The twenty-three-year-old Parks, her husband, and their three small children had moved into this dingy rental in the cramped Los Angeles suburb of Bell less than a week before, clothes and knickknacks and photo albums still piled in half-unpacked boxes, the place a mess. Now the apartment crackled and hissed, flames flaring as bright as camera flashes in the darkness, revealing gouts of black smoke pouring up into a leaden, starless sky.


"My children!" Parks shrieked. "They're in back!"


Bob hesitated. He was too old for this, he thought. At fifty-seven, his health wasn't the greatest. He was bone tired, his job wearing him down day by day. But . . . three little kids. Three little kids trapped in a burning house. Somebody had to do something. Staring at the doorway Parks had left open, he could see inside to the front room of the apartment, the master bedroom, flames and smoke roiling inside. He told his wife to call 911. Then Bob Robison took a deep breath, held it, and screwed up his eyes as if he were jumping off the high dive. He walked to the door and disappeared inside.


Shirley and Parks gawked at the doorway, then ran back into the front house to phone for help. Then they raced back to the driveway, waiting for the fire engines, waiting for Bob, waiting for the children to emerge. Parks started moving toward the doorway into the burning house, too, but Shirley grabbed her from behind, shouting, "No, Jo Ann, don't!" She wrapped her arm around Parks's shoulders and would not let go, certain a distraught woman could not survive long in that house in her flimsy summer nightclothes. "You can't go in there."

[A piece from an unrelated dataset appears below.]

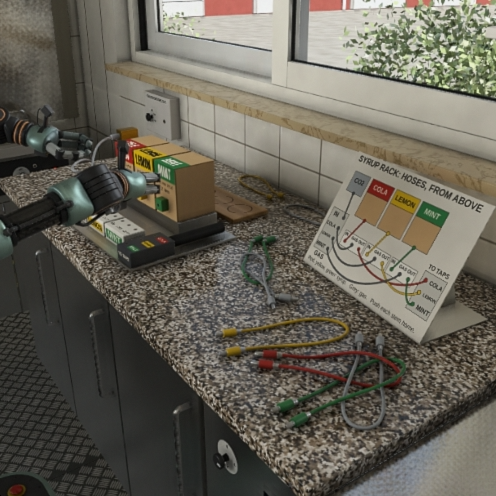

Parks seemed to be bordering on hysteria to Shirley, but the younger woman heeded the command and didn't fight to free herself. After that, she made no more moves toward entering the house.


"Oh, God," Parks moaned a few seconds later. She spoke so softly, Shirley had trouble hearing what she said next. But it sounded something like, "I hope Ronnie wasn't playing with matches again."


"What was that?" Shirley asked. Ronnie Jr. was the Parkses' oldest child and only boy, four years old, clever, occasionally mischievous. Was Jo Ann really revealing that the fire could be Ronnie's fault? Or was she just gibbering her fears and guesses in a moment of hysteria? Shirley couldn't tell. Nearly three decades would go by, her husband long passed, and still she would wonder just what Jo Ann Parks had said in that moment, and what, if anything, it meant.


Shirley pulled her eyes away from the fire, which seemed to be growing more intense with each passing second. She asked, "Jo Ann? What did you say Ronnie did?"


Parks shook her head, though whether that gesture came in negation, regret at her words, or simply to clear her head, Shirley once again could not tell. Jo Ann had seemed a bit odd to Shirley, no doubt about that. But this did not seem like the time to press the point, not with the apartment aflame and three little children in jeopardy. So Shirley just hugged the younger woman again around the shoulders, stayed close, and murmured words of comfort.


"My babies," Parks said. "Will he find them? Will they be okay?" She kept repeating variations of this. It sounded almost like a chant.


Shirley didn't know what to say. The apartment, with its 528 square feet of living space, had become an inferno. The heat was growing painful just standing in the driveway. She could not see her husband through the open door and feared he might not be able to save himself, much less three kids. And where were the police? Where were the fire trucks? Had it been only seconds since she called 911? It seemed like many minutes to her. It seemed like forever.


"Yes," Shirley finally said. "Yes. Help is on the way. They're going to be all right." But she didn't really believe it, not for a second.